I often use structures to pass parameters from one function to another. This help keeping argument lists short. I only rarely use structures of another dimension than 1×1.

Further, when programming large projects, I use Matlab classes and objects. The way I access my objects is just like I access structures. One advantage of using classes and objects is that you can never accidently create a new field instead of replacing the value of an existing one. Also, you can organize functions into class directories. The only drawback is that accessing objects is far slower than accessing structures, even if they seems to be very similar.

Loren, maybe classes and objects could be worth another blog entry.

Markus

A particular problem I had was adding a field to an empty array of structs.

This is sometimes needed if you want to concatenate arrays of structs – it would be helpful if MATLAB could be a little more forgiving in type checking empty arrays in such circumstances!

Loren,

I was responding to the ‘don’t grow arrays in a loop’ comment. The C++ STL approach partially separates allocating memory from adding a value. A benefit of this is to allow growing an array within a loop to be more efficient. This is useful in case one does not know how big the array will be, the user is less knowledgeable about the impact of growing an array on efficiency, or maybe even sometimes a knowledgeable user would rather not preallocate.

The ‘reserve’ facility would address Shane’s comment, in that it just preallocates space, and there would be no inefficiency from a possibly unnecessary initialization. Semantically, if all that has been done to array is reserve space, it is still empty.

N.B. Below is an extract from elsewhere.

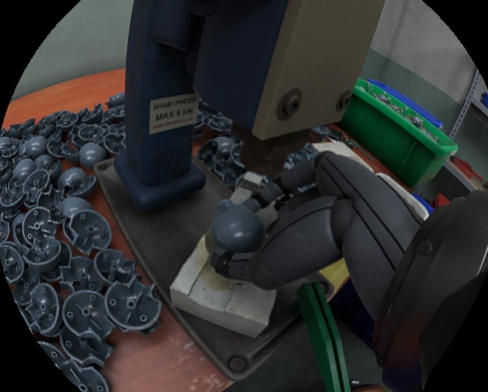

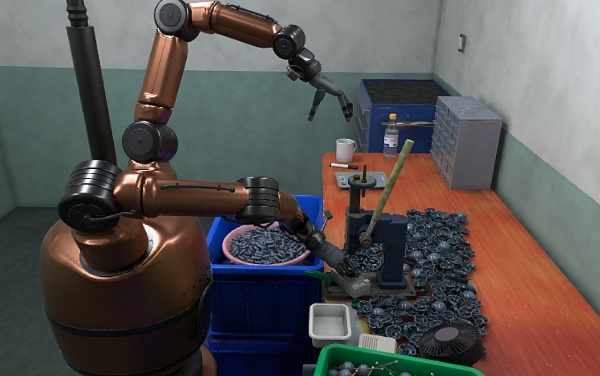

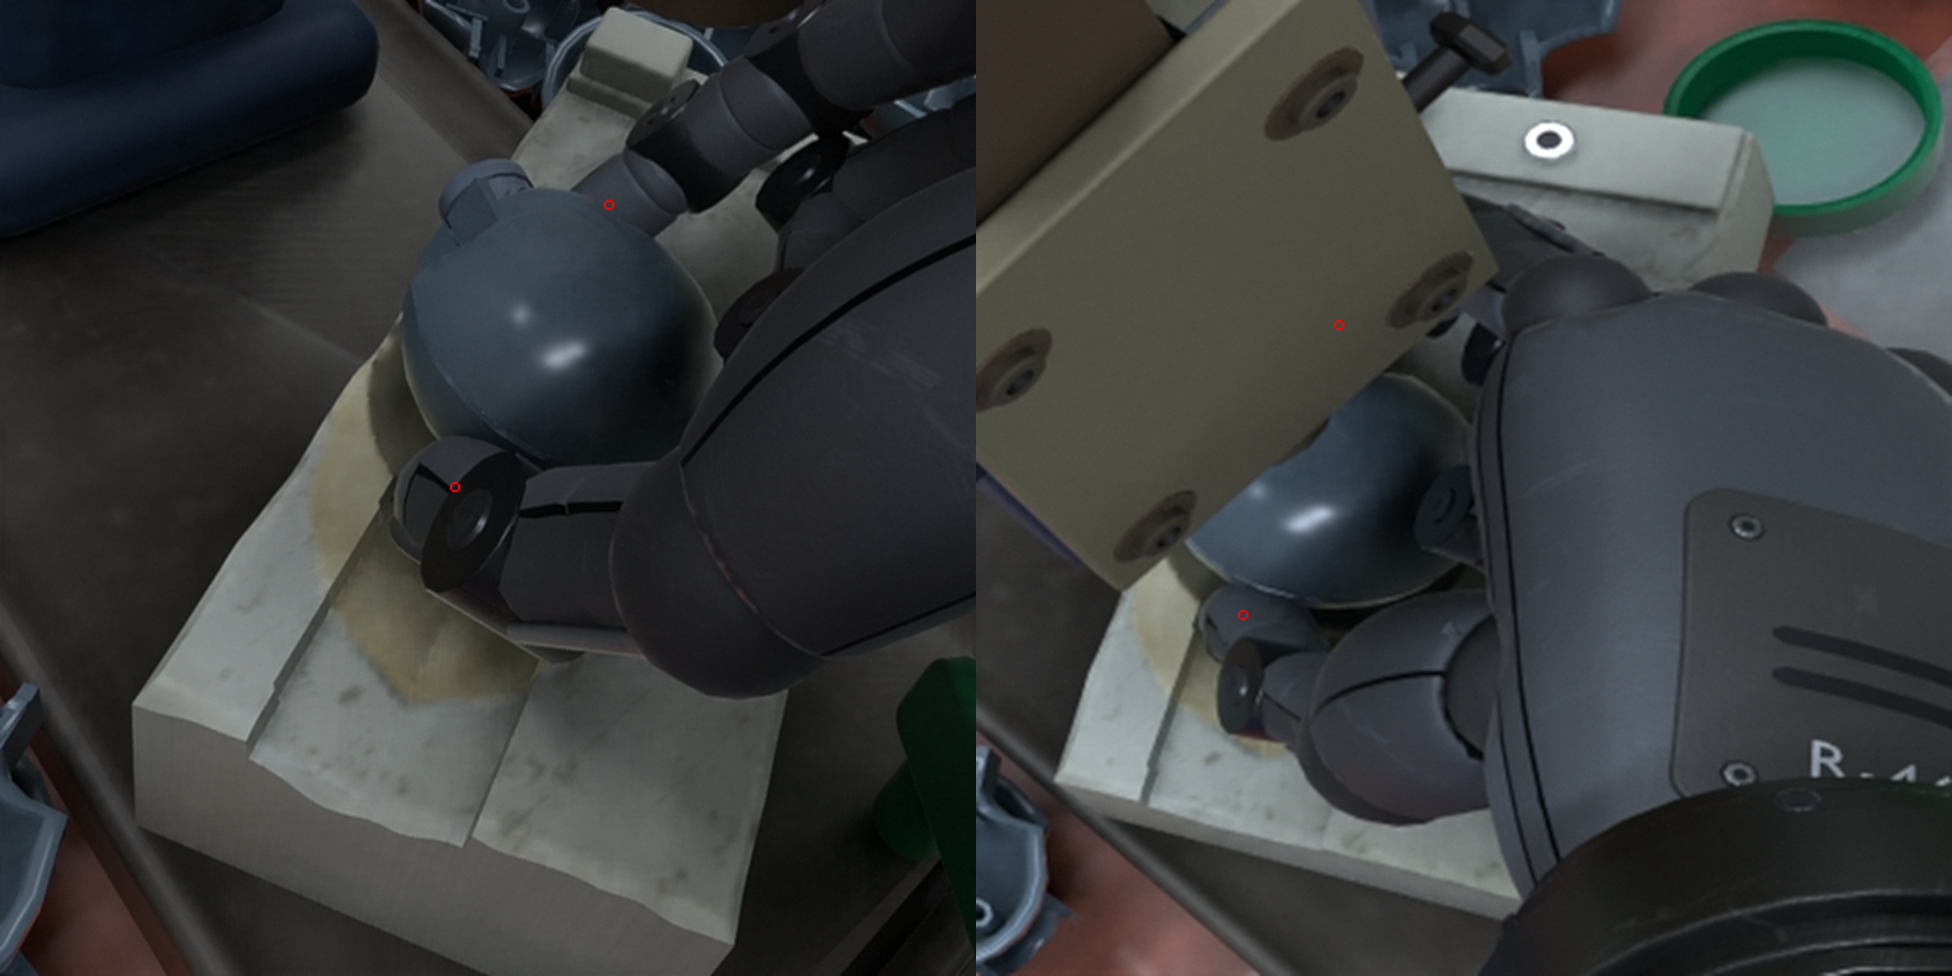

What Tom is referring to is the dynamic-array method. Suppose you don’t know how big an array should be. The rule is, if you add a new element and run out of space, double its size. Then the amortized time of each insertion is O(1). Consider this poor code, which takes O(n^2) time:

x = 0
for i = 1:n
x (i) = i ;
end

Now consider a variant that takes O(n) total time, or O(1) *amortized* per iteration:

x = 0 ;
len = 1 ;
for i = 1:n
if (len > size(x,1))
% double the size of x
len = 2*len ;
x (len) = nan ;
end
x (i) = i ;
end
% trim x to size
x = x (1:len) ;

This works fine in MATLAB, and it’s a replacement for code that truly can’t tell how big x should be at the beginning.

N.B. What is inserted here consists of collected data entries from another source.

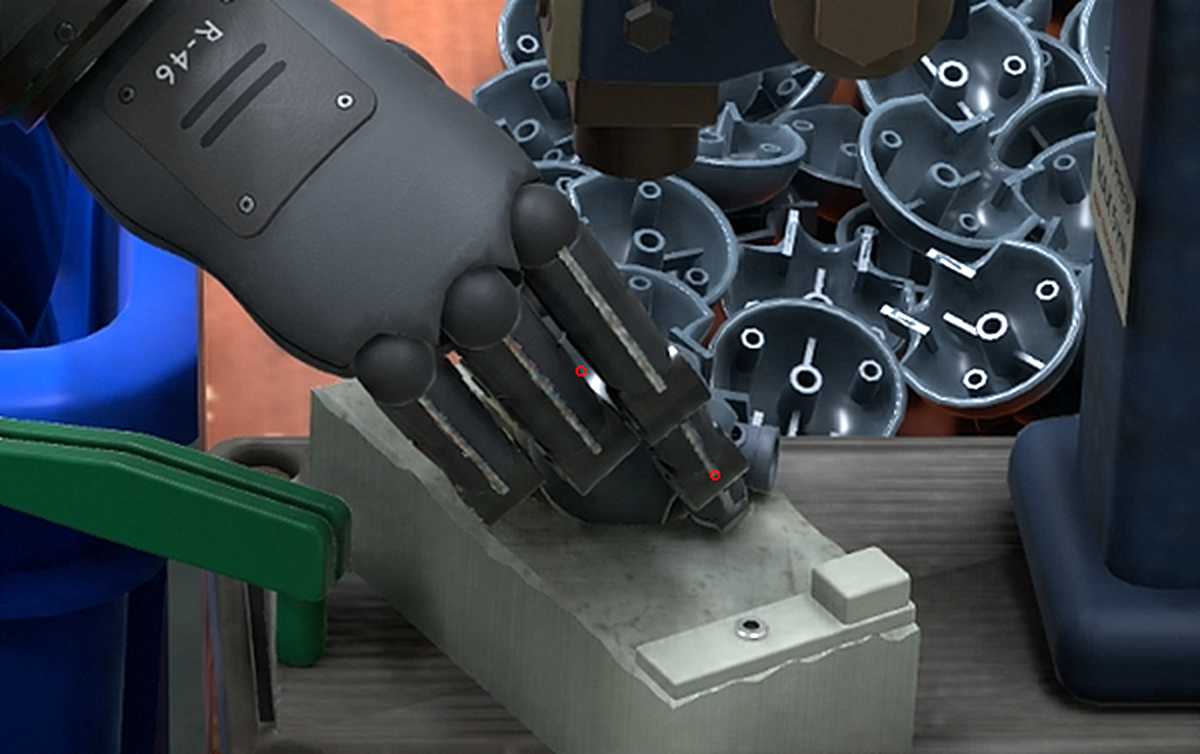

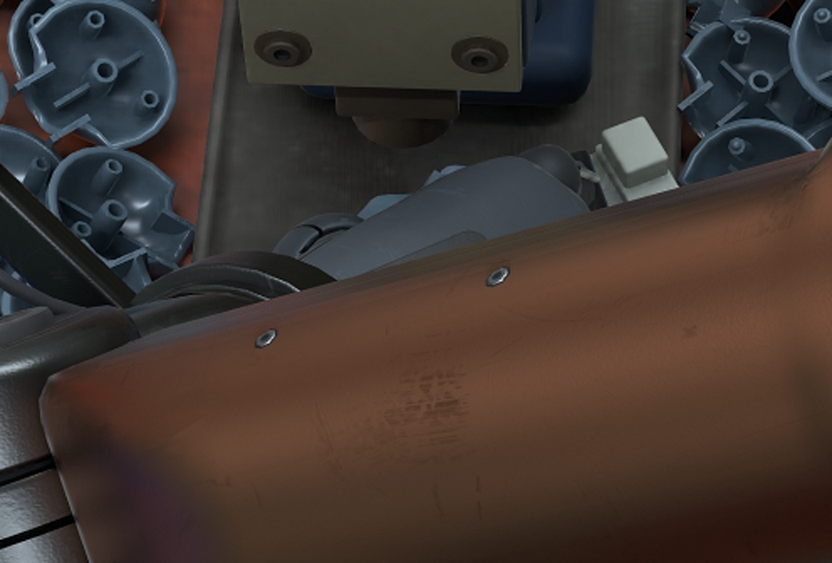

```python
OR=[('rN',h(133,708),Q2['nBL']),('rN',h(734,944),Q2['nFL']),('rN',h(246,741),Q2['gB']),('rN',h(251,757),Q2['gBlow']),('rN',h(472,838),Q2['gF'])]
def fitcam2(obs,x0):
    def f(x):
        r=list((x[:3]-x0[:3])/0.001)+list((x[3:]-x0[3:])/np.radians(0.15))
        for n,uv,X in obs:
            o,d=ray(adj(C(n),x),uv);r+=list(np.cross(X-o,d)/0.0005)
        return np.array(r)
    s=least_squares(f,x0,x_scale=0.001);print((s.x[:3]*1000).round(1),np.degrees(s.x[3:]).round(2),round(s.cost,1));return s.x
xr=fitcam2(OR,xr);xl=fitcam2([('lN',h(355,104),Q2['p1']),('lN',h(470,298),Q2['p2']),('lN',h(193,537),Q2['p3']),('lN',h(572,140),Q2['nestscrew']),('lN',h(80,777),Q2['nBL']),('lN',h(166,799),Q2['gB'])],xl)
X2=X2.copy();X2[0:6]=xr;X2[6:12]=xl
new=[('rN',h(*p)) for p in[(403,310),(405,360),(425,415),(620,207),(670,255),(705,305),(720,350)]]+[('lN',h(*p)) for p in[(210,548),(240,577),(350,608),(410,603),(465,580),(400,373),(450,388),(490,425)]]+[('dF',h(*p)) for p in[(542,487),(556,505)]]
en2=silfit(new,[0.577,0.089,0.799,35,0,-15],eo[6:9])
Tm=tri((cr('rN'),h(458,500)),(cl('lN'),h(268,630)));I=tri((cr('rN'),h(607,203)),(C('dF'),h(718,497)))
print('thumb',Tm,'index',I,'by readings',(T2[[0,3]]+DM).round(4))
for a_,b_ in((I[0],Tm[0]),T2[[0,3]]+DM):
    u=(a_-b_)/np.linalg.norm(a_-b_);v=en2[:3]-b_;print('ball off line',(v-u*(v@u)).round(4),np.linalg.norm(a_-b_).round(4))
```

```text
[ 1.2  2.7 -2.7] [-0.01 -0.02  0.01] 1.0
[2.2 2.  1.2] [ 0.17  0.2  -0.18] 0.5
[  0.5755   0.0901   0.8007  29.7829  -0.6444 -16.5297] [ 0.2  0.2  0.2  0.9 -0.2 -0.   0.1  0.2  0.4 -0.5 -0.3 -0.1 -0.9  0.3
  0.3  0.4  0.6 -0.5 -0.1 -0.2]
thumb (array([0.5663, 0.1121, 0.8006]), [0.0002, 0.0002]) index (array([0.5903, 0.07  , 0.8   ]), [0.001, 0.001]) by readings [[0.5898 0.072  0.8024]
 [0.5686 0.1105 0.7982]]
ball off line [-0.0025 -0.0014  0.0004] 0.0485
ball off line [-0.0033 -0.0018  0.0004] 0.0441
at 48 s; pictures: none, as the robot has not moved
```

The problem with trying to do this inside MATLAB itself is that it would be a huge change to the internal data structure (not having *seen* it, of course). Each MATLAB array would have to have some kind of notion of “capacity” (len in the example above) which is >= the size of the array. That would not be easy to change, I would guess, since the changes would percolate wildly.

An array of structures can be a very neat way to organize data; however, we should be aware of the price we pay in performance (pointers storage) when working with such a data structure.
For example:

a=repmat(struct(‘f1′,{{}},’f2′,[1 2; 3 4]),100000,1);
whos a
Name Size Bytes Class Attributes

a 100000×1 15200128 struct

takes a little more than four times memory than

a=struct(‘f1′,{cell(100000,1)},’f2′,repmat([1 2; 3 4],[1,1,100000]));
whos a
Name Size Bytes Class Attributes

a 1×1 3600248 struct

This ratio increases significantly as the structure becomes more complicated (data types)

Tom-

Thanks for the clarification. As of now, there are no empty arrays in MATLAB that don’t have at least one dimension of size 0. So to reserve space currently you have to fill the array with something, be it zeros, blanks, nans, etc. I am unaware of plans for changes to this.

–Loren

Dan,

I am going to first reproduce your code so I can discuss it:

a.b.c = ones(1000,1000);
a.b.d = a.b.c;
a.b.e = a.b.c;

Then I pass a.b into my function doStuff
a.b = doStuff(a.b,’c');

function out = dostuff(in,fieldname)
out = in; % Yes I know I’m not inplacing here
out.(fieldname) = sqrt(in.(fieldname);

When you call doStuff with a.b, you are passing in a new temporary variable and will not be affecting the a struct in your workspace at all. In any case, the fields a.b.d and a.d.e are unaffected because they have not be changed at all, even wrt your temporary a.b. So there is very low impact to those fields being there, even via a function call, when they are being ignored. No realloc’ing of existing fields happens when a new field gets added. The struct itself my need to realloc space because of one new array header, but each of pre-existing arrays will stay put.

Does that help?
–Loren

Priyanka-

MATLAB does not have pointers. You can create a linked list either using nested functions or, in R2008a, using the newer object oriented class system and derive your class from the handle class.

–Loren

Loren,
I have a question that is somewhat related to initializing structs. I have an object class that has a setup function and a number of structs that are global to the that class, like this:

function aObject()

anObjectIOwn = []; % this will be set to a bunch of Fhs

function setupObject(parameters)
aStruct = anotherObject();
end
end


The ‘anotherObject’ object passes back a struct of function handles.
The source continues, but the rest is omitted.